The amount includes about $73 million of tax-exempt bonds, and about $15 million in taxable bonds, City staff said. The City has appointed Morgan Stanley as senior manager and De La Rosa & Co. as co-manager for the transaction.
The bonds will be used to refinance the Successor Agency’s remaining obligation on bonds issued by the RDA in 2008, City staff said. With the RDA shut down as of Feb. 1, 2012, the bond payments and other obligations transferred to the Successor Agency, which is run by the City Council.
The bonds issued in 2008 – roughly $100 million worth – have mostly been spent on public infrastructure, downtown improvements including the Third Street Promenade and downtown property purchases for further redevelopment. The City plans to use the remaining 2008 bond proceeds – about $25 million worth – to continue efforts to improve the downtown, and to upgrade the South County Wastewater facility.
The $73 million worth of refunding bonds the City is in the process of issuing will be long-term, fixed-rate bonds, City staff said. The original 2008 bonds are set to be repaid on a short-term, variable-rate schedule.
The bond refinancing will allow the City to pay off the remaining 2008 obligations over the next 20 years at “historically quite low fixed rates – instead of being forced to pay them off over the next six years…on an accelerated” schedule, according to Morgan Hill Finance Director Kevin Riper.
As a result, the City and other taxing jurisdictions – including the Morgan Hill Unified School District, Santa Clara County, Gavilan College, local libraries and the state general fund – will be able to make better and more immediate use of the RDA’s former share of property tax dollars to provide basic services, Riper explained.
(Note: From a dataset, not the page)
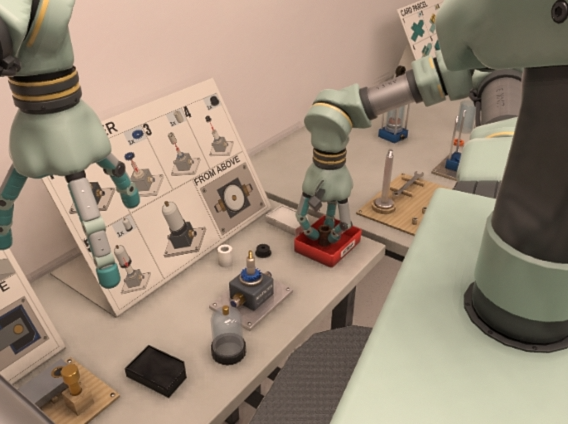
Without refinancing, “every last dime” of that annual income (about $22 million) would be spent on repaying the original 2008 bond issue.
Though the City will end up paying more in overall interest on the refunding bonds, the transaction is necessary as the letter-of-credit provider for the 2008 bonds is going out of business, Riper added.
The “preliminary official statement” for the new bond issue will be published Friday, City staff said.